A lista dos maiores devedores não é divulgada rotineiramente pelo Ministério da Fazenda. De acordo com a pasta, a Procuradoria-Geral da Fazenda Nacional já informava em seu site dados sobre os inscritos na Dívida Ativa, mas a lista apresentada permite uma visão consolidada dos maiores devedores.

“É projeto dessa gestão promover um incremento da arrecadação de créditos inscritos em Dívida Ativa da União, na busca pela justiça fiscal”, informou o ministério, por meio de nota. O entendimento é que a legislação proíbe a divulgação dos devedores somente até o momento da inscrição em dívida ativa.

A lista de devedores inclui pessoas físicas e jurídicas que têm débitos com a Fazenda Nacional inscritos no cadastro da Dívida Ativa da União, que é composta por todos os créditos tributários ou não tributários depois de esgotado o prazo fixado para pagamento. Segundo o Ministério da Fazenda, todas essas dívidas estão sendo cobradas na Justiça e correspondem a diversos tipos de tributos.

Mil débitos com maior chance de recuperação

Na semana passada, a Procuradoria Geral da Fazenda Nacional encaminhou ao Conselho Nacional de Justiça lista das mil ações de execução fiscal com maior chance de sucesso, entre aquelas movidas contra grandes devedores. Priorizados pela PGFN, esses processos cobram cerca de R$ 25 bilhões, soma dos mil maiores valores com maior probabilidade de recuperação.

“A possibilidade de sucesso da cobrança judicial é grande nesses casos pelo fato de os processos já apresentarem garantia, fiança ou penhora. A lista foi extraída da base de grandes devedores da dívida ativa após extenso trabalho de segmentação e classificação da carteira de créditos a receber pela União”, explica texto no site do Ministério da Fazenda.

A iniciativa da Fazenda Nacional é parte de um trabalho conjunto entre os Poderes Executivo e Judiciário para acelerar processos com alta probabilidade de sucesso. Na última quarta-feira (02), o ministro da Fazenda, Joaquim Levy, o presidente do Supremo Tribunal Federal e do Conselho Nacional de Justiça, ministro Ricardo Lewandowski, e o Procurador-Geral da Fazenda Nacional, Paulo Riscado, discutiram medidas para otimizar a execução fiscal.

Recentemente, o Ministério da Fazenda publicou portaria que criou grupo de trabalho, com representantes da comunidade jurídica e dos poderes Judiciário e Executivo, para elaborar proposta de reforma da Lei de Execuções Fiscais. A PGFN já começou a dar prioridade aos processos de execução fiscal de devedores com maior capacidade de pagamento, mediante a criação de “rating de recuperabilidade de débitos”. O objetivo é promover medidas de cobrança que sejam aderentes à capacidade econômica do contribuinte e também promover o arquivamento de processos judiciais que possuam remota possibilidade de êxito.

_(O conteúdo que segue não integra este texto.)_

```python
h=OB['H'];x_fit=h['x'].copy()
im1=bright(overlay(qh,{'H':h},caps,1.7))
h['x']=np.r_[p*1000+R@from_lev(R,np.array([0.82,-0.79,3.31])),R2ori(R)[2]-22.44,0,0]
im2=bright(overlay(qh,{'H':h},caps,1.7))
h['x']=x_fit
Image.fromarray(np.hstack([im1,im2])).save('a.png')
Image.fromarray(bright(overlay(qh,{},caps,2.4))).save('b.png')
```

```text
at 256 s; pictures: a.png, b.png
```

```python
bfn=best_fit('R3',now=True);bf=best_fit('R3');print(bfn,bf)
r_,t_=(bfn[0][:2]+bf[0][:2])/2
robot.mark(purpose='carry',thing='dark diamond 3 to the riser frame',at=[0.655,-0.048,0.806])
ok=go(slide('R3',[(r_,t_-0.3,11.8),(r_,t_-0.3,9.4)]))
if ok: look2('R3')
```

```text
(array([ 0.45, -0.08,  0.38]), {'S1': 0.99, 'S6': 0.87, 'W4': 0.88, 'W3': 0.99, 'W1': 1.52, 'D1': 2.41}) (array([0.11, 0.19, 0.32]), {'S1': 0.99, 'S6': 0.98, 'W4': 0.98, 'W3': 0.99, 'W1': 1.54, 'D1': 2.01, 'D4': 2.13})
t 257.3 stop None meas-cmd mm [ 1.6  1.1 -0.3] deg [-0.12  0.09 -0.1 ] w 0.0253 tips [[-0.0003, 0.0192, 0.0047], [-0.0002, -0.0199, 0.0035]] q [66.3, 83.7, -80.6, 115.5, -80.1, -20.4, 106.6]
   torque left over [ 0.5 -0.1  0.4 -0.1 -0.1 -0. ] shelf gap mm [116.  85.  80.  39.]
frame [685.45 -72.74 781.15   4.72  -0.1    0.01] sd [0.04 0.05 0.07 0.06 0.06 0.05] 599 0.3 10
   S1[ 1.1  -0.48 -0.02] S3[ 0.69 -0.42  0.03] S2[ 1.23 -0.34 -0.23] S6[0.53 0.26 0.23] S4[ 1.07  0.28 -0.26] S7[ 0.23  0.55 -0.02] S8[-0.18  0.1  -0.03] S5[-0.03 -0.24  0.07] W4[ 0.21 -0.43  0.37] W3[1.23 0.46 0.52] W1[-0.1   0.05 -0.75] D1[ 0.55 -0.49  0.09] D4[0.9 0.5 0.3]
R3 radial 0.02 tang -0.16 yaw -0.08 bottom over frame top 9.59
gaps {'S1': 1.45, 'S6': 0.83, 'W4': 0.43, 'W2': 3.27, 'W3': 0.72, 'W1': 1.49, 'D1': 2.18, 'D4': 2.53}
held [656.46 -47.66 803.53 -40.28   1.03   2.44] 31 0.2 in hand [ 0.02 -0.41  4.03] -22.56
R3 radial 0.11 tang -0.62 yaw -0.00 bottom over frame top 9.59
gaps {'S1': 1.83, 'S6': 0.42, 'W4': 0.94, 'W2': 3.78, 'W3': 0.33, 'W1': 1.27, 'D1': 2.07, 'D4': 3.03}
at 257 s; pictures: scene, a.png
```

As mudanças de legislação em estudo visam a dar prioridade ao ajuizamento de débitos daqueles devedores donos imóveis, veículos e precatórios que possam ser executados. A seleção será feita por meio de diligência eletrônica que reúna informações da declaração de operações imobiliárias, registro nacional de veículos e do sistema de gestão de precatórios.

A racionalização da atividade de cobrança do crédito público, com foco nos devedores com maior perspectiva de recuperação, diminuirá a sobrecarga das varas de execuções fiscais. Segundo levantamento realizado pela PGFN, cerca de 70% do valor total do estoque da Dívida Ativa da União se concentra nas mãos de apenas 0,93% da quantidade de devedores. Tal fato demonstra, por si só, a necessidade de racionalização da atividade de cobrança do crédito público, com foco nos grandes devedores, possibilitando o incremento da arrecadação fiscal.